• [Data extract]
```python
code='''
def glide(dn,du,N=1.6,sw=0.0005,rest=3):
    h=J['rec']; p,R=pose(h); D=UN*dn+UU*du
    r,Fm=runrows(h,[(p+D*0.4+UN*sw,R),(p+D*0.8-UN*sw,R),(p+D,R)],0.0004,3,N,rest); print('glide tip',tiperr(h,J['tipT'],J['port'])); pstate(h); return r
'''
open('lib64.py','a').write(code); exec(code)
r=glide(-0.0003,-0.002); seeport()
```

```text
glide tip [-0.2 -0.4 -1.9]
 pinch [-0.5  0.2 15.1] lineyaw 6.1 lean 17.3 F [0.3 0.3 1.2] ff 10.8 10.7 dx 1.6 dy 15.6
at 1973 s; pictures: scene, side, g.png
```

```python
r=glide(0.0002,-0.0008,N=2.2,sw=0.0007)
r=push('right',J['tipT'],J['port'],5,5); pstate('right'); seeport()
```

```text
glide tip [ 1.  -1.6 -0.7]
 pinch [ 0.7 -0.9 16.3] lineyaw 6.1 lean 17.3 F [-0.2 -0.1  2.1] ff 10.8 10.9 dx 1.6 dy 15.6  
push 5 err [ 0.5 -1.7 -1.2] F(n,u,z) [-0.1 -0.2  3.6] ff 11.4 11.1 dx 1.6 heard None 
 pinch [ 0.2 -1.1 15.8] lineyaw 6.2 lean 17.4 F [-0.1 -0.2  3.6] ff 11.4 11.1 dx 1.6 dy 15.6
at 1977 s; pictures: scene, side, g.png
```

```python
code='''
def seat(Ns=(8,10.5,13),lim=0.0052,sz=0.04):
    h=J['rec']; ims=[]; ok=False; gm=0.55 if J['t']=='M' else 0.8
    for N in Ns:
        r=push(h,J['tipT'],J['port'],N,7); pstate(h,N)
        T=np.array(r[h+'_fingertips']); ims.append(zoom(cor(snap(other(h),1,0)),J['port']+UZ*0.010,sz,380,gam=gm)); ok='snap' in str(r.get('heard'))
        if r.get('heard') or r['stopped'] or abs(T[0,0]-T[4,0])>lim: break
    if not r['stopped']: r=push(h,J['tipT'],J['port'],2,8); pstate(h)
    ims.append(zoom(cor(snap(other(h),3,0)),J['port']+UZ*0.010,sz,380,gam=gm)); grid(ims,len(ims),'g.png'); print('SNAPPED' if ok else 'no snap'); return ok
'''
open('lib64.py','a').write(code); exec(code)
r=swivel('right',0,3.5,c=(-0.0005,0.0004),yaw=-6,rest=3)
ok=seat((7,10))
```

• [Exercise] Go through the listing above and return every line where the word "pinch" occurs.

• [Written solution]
 pinch [-0.5  0.2 15.1] lineyaw 6.1 lean 17.3 F [0.3 0.3 1.2] ff 10.8 10.7 dx 1.6 dy 15.6
 pinch [ 0.7 -0.9 16.3] lineyaw 6.1 lean 17.3 F [-0.2 -0.1  2.1] ff 10.8 10.9 dx 1.6 dy 15.6  
 pinch [ 0.2 -1.1 15.8] lineyaw 6.2 lean 17.4 F [-0.1 -0.2  3.6] ff 11.4 11.1 dx 1.6 dy 15.6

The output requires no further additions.